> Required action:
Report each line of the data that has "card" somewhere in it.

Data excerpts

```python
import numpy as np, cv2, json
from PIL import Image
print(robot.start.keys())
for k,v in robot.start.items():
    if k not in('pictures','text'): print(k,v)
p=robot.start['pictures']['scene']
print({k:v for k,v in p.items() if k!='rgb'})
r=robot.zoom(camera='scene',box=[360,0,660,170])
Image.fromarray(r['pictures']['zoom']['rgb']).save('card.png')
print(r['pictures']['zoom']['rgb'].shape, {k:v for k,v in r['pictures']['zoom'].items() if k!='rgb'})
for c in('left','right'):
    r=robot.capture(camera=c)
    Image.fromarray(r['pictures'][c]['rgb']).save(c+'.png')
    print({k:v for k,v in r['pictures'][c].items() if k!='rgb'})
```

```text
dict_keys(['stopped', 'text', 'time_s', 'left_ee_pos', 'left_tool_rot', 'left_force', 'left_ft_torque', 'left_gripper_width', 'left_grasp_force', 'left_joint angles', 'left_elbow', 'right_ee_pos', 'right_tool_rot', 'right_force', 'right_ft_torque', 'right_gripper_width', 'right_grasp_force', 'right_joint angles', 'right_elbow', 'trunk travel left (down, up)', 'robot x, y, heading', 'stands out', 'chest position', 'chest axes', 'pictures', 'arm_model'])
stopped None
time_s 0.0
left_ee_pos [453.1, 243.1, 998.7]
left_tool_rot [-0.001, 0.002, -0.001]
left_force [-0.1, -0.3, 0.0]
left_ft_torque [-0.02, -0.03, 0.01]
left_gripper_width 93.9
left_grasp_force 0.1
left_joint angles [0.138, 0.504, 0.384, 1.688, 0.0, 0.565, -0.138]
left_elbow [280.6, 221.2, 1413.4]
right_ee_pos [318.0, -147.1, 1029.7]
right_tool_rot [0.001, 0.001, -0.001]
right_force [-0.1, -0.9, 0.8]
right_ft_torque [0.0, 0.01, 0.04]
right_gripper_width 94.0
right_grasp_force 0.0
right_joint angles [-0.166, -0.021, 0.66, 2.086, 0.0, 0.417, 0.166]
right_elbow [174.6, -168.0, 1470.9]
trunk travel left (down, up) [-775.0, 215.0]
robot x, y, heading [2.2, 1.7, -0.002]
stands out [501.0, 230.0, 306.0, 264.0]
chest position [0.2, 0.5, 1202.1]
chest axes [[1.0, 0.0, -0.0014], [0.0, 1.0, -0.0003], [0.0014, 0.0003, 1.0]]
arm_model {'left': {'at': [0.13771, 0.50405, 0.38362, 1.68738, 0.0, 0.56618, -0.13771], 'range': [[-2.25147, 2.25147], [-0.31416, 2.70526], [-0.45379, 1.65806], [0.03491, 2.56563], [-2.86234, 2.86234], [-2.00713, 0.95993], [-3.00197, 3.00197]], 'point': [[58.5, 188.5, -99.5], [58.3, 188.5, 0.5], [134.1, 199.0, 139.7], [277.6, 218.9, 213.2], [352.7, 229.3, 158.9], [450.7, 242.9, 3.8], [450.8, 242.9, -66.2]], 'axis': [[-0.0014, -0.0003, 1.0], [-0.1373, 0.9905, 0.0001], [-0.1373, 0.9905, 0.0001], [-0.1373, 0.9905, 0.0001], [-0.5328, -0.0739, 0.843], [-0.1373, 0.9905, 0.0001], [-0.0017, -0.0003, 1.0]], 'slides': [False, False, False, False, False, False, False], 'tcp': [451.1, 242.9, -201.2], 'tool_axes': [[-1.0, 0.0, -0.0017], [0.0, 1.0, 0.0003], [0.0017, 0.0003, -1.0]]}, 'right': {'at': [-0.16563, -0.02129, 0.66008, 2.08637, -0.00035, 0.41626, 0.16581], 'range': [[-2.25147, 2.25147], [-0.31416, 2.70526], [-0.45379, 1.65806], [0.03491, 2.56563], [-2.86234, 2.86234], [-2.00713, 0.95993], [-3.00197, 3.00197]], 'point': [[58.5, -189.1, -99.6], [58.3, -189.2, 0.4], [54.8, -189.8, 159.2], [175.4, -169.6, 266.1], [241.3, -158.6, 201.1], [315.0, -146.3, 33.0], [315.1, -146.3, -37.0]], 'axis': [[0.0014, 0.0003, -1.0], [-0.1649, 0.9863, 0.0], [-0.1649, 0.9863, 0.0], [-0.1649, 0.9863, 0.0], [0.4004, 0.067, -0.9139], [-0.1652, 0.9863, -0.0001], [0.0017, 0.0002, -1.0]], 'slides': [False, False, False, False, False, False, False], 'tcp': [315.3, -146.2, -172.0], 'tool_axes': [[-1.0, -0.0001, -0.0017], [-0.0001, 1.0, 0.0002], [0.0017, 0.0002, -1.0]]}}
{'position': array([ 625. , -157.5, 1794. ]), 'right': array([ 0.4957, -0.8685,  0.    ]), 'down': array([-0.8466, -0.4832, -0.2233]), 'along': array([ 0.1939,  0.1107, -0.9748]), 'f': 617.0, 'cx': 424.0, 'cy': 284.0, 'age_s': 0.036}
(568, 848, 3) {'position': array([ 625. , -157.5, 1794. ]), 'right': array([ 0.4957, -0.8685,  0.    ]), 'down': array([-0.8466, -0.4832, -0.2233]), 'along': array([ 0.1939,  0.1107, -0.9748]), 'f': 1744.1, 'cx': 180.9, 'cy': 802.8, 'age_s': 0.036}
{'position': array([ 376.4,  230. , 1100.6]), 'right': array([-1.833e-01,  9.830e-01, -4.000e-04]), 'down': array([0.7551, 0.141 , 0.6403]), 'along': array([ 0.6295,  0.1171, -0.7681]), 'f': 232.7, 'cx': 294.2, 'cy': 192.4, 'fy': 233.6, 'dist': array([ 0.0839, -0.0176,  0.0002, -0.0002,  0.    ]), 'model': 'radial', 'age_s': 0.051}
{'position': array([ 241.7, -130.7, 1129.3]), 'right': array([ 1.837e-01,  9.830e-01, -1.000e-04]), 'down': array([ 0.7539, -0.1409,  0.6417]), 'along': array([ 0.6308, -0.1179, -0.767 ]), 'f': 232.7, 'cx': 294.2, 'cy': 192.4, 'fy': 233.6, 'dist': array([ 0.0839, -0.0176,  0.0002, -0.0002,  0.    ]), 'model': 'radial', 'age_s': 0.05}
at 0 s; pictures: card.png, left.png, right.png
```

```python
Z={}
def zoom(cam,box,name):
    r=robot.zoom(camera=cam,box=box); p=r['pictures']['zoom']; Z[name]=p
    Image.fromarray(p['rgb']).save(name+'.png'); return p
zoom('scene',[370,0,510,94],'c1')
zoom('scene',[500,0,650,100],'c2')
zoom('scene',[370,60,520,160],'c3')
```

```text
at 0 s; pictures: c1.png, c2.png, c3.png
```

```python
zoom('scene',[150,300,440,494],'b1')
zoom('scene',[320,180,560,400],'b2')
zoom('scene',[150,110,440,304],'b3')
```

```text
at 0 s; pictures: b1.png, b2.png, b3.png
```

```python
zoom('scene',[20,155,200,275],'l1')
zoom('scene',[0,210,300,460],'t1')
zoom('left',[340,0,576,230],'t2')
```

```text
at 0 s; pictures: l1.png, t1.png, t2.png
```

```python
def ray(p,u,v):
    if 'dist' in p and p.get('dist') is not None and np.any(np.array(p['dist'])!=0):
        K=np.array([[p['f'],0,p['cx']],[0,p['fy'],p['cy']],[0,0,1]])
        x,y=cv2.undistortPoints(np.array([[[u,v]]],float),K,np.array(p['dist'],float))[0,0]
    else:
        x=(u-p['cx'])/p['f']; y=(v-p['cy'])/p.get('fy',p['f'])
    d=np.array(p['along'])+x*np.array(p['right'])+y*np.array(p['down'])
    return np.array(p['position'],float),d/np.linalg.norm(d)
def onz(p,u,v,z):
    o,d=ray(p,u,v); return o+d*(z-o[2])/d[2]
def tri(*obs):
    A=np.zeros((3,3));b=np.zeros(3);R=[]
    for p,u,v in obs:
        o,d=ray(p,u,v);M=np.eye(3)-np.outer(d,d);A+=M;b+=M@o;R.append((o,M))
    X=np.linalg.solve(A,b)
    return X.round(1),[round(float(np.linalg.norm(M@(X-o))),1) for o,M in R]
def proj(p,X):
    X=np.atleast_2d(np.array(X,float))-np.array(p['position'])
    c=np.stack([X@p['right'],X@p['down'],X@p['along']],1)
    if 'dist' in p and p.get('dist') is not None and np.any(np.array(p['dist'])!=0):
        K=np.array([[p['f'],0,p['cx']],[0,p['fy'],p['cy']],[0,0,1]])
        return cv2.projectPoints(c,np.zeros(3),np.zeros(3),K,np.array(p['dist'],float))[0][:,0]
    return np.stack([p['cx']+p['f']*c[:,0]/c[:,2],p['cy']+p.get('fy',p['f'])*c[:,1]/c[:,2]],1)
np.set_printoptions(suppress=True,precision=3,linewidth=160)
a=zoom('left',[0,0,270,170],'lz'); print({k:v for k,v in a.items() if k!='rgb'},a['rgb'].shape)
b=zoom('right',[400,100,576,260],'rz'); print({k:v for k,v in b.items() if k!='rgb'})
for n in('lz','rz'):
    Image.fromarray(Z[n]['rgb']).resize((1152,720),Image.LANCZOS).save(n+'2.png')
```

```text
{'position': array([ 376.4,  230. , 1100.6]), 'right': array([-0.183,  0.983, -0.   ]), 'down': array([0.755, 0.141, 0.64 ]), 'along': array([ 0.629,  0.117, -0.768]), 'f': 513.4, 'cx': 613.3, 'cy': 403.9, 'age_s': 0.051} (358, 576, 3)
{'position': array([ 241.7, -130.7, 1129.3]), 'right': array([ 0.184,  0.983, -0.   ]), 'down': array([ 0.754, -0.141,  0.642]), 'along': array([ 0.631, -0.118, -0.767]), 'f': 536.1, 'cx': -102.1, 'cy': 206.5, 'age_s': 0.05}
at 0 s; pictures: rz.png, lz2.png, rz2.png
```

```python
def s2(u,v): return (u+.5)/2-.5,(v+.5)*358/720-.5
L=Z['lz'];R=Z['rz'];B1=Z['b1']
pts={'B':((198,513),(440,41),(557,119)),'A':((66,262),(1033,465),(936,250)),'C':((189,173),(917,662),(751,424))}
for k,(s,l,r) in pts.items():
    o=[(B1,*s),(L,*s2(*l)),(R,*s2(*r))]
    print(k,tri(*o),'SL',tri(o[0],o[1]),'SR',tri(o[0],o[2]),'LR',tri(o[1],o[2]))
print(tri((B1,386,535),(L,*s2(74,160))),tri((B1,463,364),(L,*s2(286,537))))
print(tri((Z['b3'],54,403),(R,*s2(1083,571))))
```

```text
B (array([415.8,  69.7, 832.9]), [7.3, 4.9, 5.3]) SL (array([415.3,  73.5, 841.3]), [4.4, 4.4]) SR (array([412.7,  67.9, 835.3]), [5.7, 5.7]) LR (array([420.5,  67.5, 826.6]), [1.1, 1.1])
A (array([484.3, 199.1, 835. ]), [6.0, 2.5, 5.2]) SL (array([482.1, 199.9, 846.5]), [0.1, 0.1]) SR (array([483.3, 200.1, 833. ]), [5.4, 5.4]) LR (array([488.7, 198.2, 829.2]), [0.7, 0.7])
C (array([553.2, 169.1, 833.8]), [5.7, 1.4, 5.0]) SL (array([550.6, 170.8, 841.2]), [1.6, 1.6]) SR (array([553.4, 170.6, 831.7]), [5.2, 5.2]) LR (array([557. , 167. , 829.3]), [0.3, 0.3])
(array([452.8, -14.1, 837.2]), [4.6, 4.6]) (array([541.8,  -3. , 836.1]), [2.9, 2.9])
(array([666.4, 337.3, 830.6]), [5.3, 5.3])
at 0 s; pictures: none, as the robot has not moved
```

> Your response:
Image.fromarray(r['pictures']['zoom']['rgb']).save('card.png')
at 0 s; pictures: card.png, left.png, right.png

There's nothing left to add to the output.